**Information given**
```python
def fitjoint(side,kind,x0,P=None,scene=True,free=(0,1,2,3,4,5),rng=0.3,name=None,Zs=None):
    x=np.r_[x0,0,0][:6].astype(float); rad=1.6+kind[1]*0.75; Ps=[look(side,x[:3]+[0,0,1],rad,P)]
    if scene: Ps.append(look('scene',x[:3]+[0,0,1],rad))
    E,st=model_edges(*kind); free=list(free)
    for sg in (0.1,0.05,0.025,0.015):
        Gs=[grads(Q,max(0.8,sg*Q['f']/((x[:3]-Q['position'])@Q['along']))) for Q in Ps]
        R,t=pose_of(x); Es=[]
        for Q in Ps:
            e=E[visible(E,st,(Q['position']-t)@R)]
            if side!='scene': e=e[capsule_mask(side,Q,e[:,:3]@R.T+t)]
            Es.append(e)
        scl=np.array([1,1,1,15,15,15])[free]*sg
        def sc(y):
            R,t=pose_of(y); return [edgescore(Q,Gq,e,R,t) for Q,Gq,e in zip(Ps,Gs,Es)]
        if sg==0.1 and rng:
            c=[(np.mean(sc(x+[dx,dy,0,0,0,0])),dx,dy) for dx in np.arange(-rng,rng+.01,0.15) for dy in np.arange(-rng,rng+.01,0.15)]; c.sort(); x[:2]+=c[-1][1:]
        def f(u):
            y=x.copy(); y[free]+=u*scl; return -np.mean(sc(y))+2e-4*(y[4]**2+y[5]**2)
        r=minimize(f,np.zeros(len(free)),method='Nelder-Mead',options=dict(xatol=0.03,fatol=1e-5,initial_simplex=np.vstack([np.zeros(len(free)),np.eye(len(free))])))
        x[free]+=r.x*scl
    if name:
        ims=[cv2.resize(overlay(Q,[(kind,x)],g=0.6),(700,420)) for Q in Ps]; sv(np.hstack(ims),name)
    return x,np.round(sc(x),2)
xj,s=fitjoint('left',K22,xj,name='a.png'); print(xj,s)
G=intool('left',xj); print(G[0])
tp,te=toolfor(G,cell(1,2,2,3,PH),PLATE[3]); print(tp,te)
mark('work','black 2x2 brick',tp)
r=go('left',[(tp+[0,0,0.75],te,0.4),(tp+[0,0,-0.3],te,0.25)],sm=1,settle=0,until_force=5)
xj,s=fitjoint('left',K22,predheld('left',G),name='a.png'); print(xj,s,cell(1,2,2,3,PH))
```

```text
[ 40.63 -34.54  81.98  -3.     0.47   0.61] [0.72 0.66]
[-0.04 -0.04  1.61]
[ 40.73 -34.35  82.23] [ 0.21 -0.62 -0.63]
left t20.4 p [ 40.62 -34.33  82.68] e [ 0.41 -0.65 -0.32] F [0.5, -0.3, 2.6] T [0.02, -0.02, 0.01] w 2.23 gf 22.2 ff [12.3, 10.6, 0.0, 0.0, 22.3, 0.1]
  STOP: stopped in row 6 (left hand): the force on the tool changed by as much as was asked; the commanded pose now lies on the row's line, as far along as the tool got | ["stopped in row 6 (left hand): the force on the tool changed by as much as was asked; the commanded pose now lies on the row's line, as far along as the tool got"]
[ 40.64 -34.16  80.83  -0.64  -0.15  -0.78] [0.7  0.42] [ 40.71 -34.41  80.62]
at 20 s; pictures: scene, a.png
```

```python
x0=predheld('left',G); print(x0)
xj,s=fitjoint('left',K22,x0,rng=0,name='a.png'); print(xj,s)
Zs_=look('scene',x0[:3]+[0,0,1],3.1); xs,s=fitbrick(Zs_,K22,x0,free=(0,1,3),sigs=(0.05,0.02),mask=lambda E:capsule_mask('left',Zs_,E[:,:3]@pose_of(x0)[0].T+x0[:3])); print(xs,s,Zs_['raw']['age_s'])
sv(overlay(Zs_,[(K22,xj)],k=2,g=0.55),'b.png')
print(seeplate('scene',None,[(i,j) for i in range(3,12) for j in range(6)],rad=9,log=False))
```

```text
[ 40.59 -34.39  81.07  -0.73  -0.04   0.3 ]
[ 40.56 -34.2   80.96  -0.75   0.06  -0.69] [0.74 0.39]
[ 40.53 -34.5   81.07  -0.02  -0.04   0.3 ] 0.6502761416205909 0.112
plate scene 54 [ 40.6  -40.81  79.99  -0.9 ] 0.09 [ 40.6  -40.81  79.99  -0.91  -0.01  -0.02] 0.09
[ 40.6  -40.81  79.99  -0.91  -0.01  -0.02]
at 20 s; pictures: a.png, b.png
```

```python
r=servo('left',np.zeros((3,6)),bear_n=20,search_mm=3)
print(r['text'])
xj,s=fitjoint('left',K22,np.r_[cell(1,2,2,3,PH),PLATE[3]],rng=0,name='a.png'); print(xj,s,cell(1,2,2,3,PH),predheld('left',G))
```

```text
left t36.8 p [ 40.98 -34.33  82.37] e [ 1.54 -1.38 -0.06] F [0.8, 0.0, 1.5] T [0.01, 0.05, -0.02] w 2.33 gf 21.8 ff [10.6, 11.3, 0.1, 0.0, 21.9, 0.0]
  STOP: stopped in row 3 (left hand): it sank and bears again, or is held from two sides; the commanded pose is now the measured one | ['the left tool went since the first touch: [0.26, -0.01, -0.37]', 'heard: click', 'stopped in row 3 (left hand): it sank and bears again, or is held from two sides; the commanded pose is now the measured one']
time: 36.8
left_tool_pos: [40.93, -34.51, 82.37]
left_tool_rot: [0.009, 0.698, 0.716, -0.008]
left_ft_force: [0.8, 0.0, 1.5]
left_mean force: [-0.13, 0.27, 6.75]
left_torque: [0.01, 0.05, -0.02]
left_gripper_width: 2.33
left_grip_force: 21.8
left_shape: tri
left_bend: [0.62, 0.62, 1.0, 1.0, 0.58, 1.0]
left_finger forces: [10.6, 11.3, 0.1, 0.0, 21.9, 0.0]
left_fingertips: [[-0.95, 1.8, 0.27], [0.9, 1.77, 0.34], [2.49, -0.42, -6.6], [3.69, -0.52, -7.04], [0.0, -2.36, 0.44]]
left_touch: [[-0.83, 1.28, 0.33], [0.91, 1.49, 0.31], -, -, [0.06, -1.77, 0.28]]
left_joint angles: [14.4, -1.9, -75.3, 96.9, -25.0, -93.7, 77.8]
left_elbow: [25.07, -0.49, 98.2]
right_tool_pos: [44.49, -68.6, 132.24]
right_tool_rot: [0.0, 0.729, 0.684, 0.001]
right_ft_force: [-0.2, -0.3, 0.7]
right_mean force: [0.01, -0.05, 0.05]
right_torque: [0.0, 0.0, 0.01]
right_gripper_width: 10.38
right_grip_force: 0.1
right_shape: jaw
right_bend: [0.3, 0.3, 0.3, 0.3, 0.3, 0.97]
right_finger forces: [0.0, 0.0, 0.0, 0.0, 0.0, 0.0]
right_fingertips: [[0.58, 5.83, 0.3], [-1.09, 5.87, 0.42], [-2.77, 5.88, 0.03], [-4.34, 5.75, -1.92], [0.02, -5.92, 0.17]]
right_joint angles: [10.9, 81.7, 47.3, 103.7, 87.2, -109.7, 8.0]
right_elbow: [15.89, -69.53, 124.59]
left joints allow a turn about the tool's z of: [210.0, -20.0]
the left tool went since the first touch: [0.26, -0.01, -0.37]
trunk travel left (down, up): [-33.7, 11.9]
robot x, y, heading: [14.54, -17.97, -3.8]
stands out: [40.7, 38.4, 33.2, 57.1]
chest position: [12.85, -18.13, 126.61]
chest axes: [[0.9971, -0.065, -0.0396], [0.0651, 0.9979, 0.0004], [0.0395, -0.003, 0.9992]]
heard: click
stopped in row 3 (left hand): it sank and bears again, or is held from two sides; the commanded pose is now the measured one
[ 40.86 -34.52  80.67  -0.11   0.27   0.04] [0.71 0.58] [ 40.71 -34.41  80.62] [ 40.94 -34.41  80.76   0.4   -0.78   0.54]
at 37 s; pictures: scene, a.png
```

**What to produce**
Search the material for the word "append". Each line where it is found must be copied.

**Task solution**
    if scene: Ps.append(look('scene',x[:3]+[0,0,1],rad))
            Es.append(e)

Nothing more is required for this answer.